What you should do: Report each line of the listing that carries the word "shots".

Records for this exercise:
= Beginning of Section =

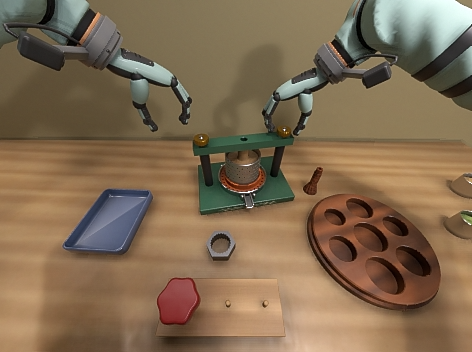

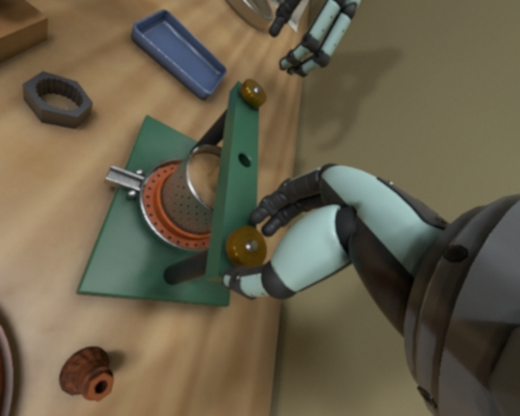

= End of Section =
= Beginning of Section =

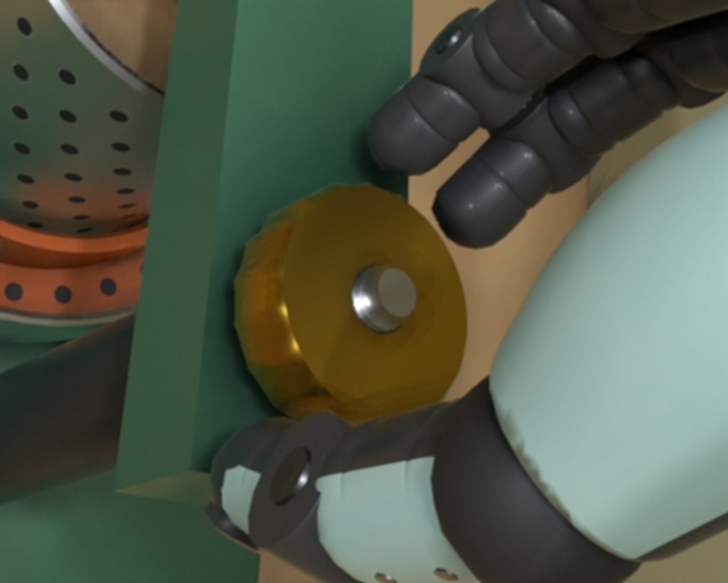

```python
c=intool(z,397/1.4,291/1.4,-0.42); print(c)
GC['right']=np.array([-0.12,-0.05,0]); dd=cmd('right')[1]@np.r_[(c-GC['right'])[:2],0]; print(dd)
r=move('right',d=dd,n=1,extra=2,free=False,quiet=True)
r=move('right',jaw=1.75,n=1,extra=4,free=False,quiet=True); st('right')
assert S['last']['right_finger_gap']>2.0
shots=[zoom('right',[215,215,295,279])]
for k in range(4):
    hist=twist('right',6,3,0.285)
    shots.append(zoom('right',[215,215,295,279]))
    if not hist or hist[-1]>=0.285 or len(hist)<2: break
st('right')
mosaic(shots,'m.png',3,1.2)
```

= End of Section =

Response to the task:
shots=[zoom('right',[215,215,295,279])]
    shots.append(zoom('right',[215,215,295,279]))
mosaic(shots,'m.png',3,1.2)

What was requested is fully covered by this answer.